Несколько лет назад я поимел сомнительное удовольствие познакомиться с неким деятелем, Сашей Романовым по прозвищу Желтый. Он, помимо прочего, носил гордое звание неофициального короля рэкета городского масштаба. Нет, он не крышевал всех и вся. Он просто имел свой процент с группировок, промышлявшим чистым рэкетом. И имел на эти группировки серьезное влияние. Такое знакомство сейчас бы мне очень пригодилось. Кому, как не Желтому, знать, кто собирается обложить данью новый объект?

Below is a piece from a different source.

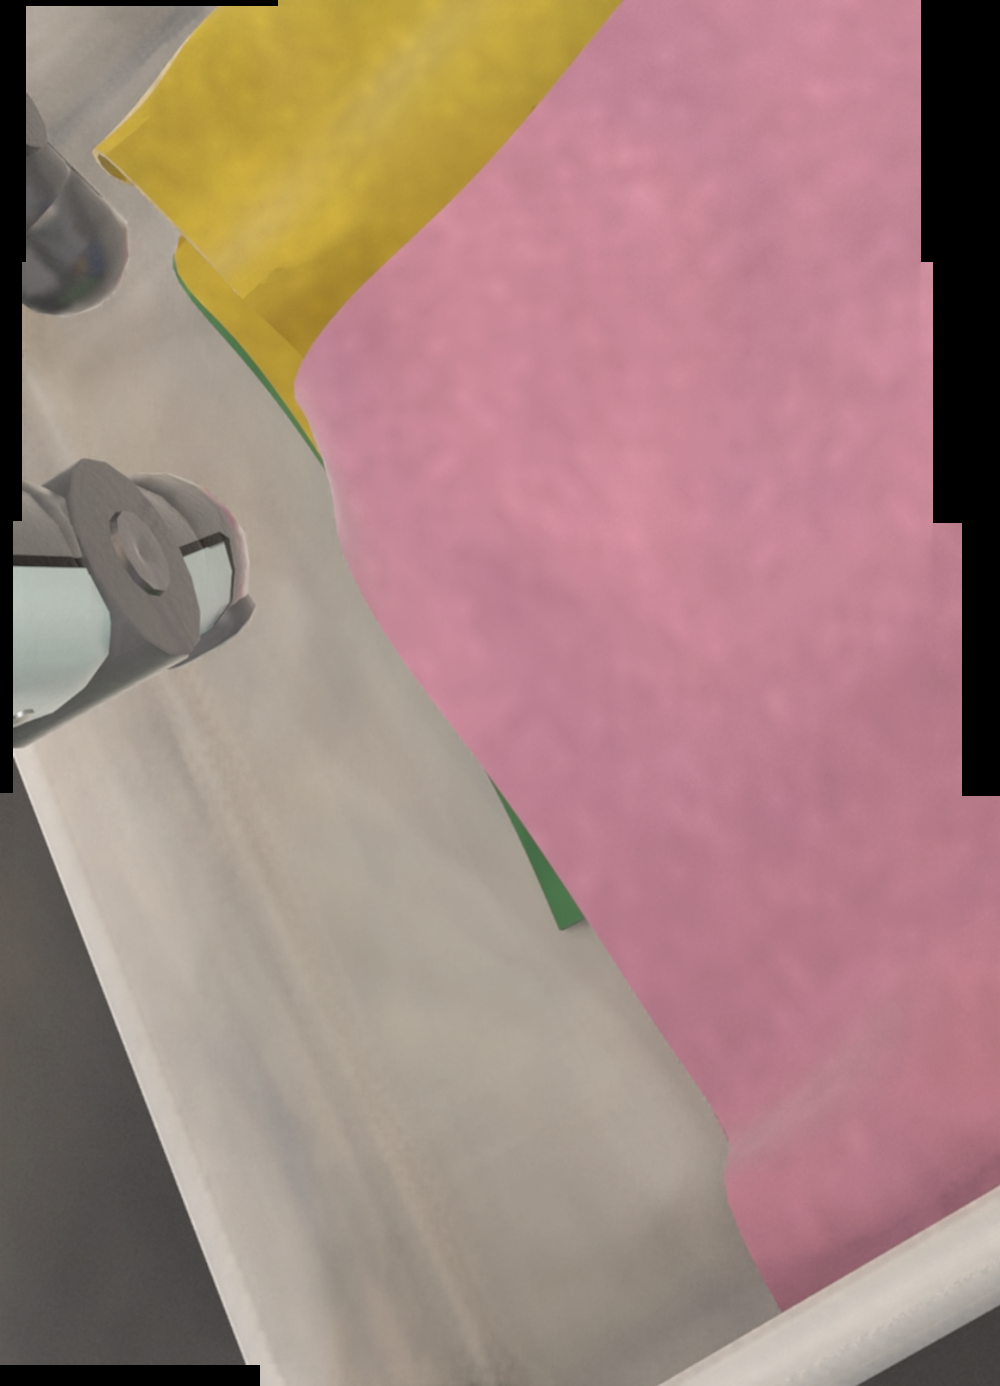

Но дело в том, что Саша Романов безвременно покинул этот мир, когда у него на скорости в сто пятьдесят кэмэче открутилось и поехало по своим колесьим делам правое переднее колесо. Разукомплектованного Желтого, плюясь, долго выковыривали из груды покореженного металлолома спасатели. Потом поползли слухи, что колесо отвинтилось не само по себе. Мол, не может быть у простого колеса никаких личных дел. Дескать, кто-то ему подсобил. Очень похоже на правду, потому что Саша уже предпринимал несколько не вполне удачных попыток склеить ласты. И все время помимо своей воли. А один раз даже не без моего деятельного участия. Но упорные врачи никак не желали отпускать его в мир иной. Демонстрировали чудеса профессионализма, но к жизни таки возвращали. До поры, до времени. Впрочем, неважно.
Важно другое. Будь Желтый в живых и при прежней должности, я бы нашел к нему подход. И выведал, кто и что стоит за смертью моего друга. И – никаких проблем в осуществлении плана мести.
Только Желтого давно не было. А кто сейчас исполняет его обязанности, я не знал. Более того – я не знал, есть ли вообще такой человек и такая должность. Все-таки рэкет изрядно эволюционировал за последние годы… А если такой человек и есть, то кто он? с чем его едят? какой у него характер?
Знание таких тонкостей весьма и весьма помогло бы при осуществлении придуманного плана. Но план был, а знаний не было. И это значило, что мне предстоит добыть их собственным горбом. Что ж, не привыкать. Оставалось только дождаться, когда придет мой черед садиться за баранку машины с девятью кубиками на дверцах и колесить по городу в поисках придурков, согласных променять свои деньги на мои километры. Обладание такси было главнейшей частью начальной стадии моего плана. Но до этого момента было еще несколько часов.